Hello friends. Can you believe it’s already February?
I’ve spent the last three weeks as a fellow at the Virginia Center for the Creative Arts, near Amherst, VA. VCCA has been an artists’ residency for 50 years. The scene is bucolic, set on a former farm at the foot of the Blue Ridge Mountains. The fellows live and sleep in a separate residence, and they work in the Studio Barns which, as the name implies, were built in an old barn that was on the property. It’s the perfect commute, just about 5 minutes on foot.

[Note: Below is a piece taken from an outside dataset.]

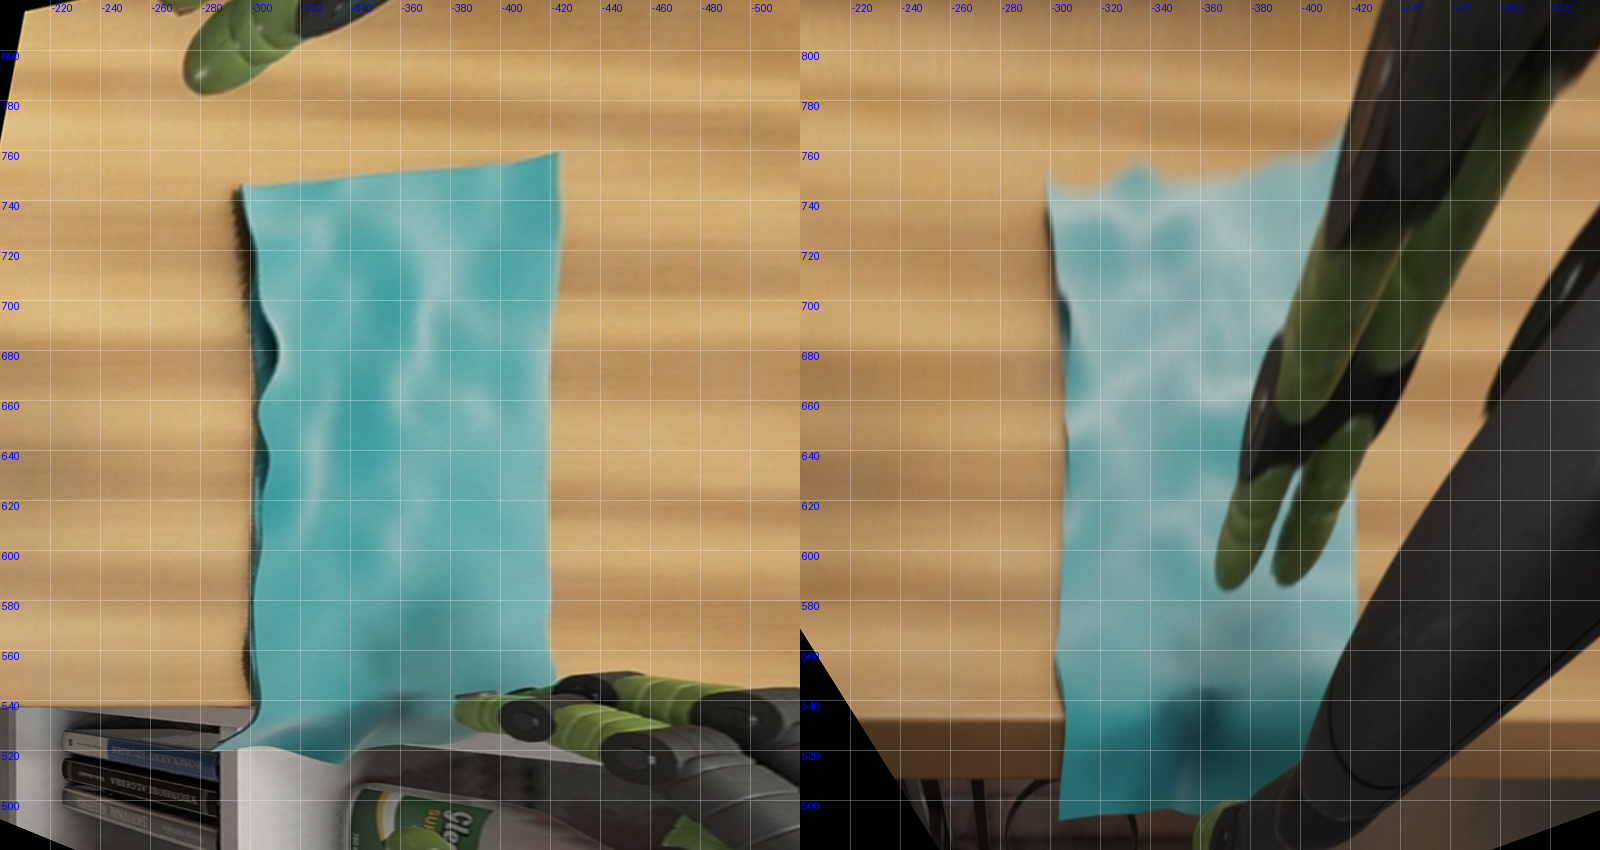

The artists here are a mixed group — poets, fiction and non-fiction writers, as well as composers and visual artists working in every medium from sculpture to book arts, quilting to paint. I have never spent this much time with such creative and productive people. Although we are working hard, it doesn’t feel like work because, on some level, we are all speaking the same language about process and vision. You don’t have to explain yourself. You can feel the fellowship.
VCCA is down the road from Sweet Briar, a women’s college. It’s a gorgeous campus, and I have taken many walks there. The other day, I found the tiny cabin that faces the President’s house. Some maps of Sweet Briar call it the “19th-century cabin,” but other maps and signage make it clear what this is: a cabin that housed a family of enslaved people who helped build Sweet Briar’s campus. The cabin has been in continuous use since it was first built. After the Civil War, it passed to a family who made bricks for the college. Eventually, Sweet Briar used the cabin to house some of its programs; at one point, it functioned as the office of the alumnae association.
Now, however, the cabin houses an exhibition dedicated to the history of enslaved people on campus. I think that was really the only choice. The cabin, with its current purpose, represents something of a reckoning.
At the edge of campus, set into a glade surrounded by trees, are the burial grounds for enslaved people who lived and worked at Sweet Briar. You wouldn’t know where you were if it weren’t for the signs at the edge of the field. Grass and graves have folded into one, the graves marked by either hollows or rough stones set at the head. Those stones were likely never inscribed; they were too small. But they are more spiritual and moving than any headstone I have ever seen.
The burial grounds are peaceful yet vaguely haunting — the place defies description, so I won’t even try. A single sign gives just enough to explain what you are seeing, but not so much as to make it a tourist spot. It must have been hard to figure out how much to say.
In addition to the sign, there is a small plaque that reads:
I paused at that word “founders” for a minute, unsure of what to think. I wondered if this plaque wasn’t a kind of cover-up, a way to soften, for fragile minds, what this place was and who these people were. But the other sign makes it clear that enslaved people were buried here — if you read it, there is no way you could misunderstand. “Founders,” then, began to feel like a good-faith attempt to pay tribute to what enslaved people endured at Sweet Briar, to the legacy they left behind, and to what we owe them.
Is it enough? I’m not sure.
It is a beginning.
An important reframe of who traditionally has received the word 'founder' in regards to American history. It's not enough, but it's a start for sure. What a beautiful piece and place! Thanks for sharing this with us.
This is really beautiful and not what I expected when I first started reading, although I like the dual meaning of "a spot in the woods" since it refers to both VCCA and this sacred place. I hadn't considered the way calling them "founders" is an attempt at whitewashing, but you're so right since it suggests voluntary work. And yet there's also this way that it acts as an asterisk on the term when the school (and others like it) talks about founders. In the same way it should for our country's founders, too.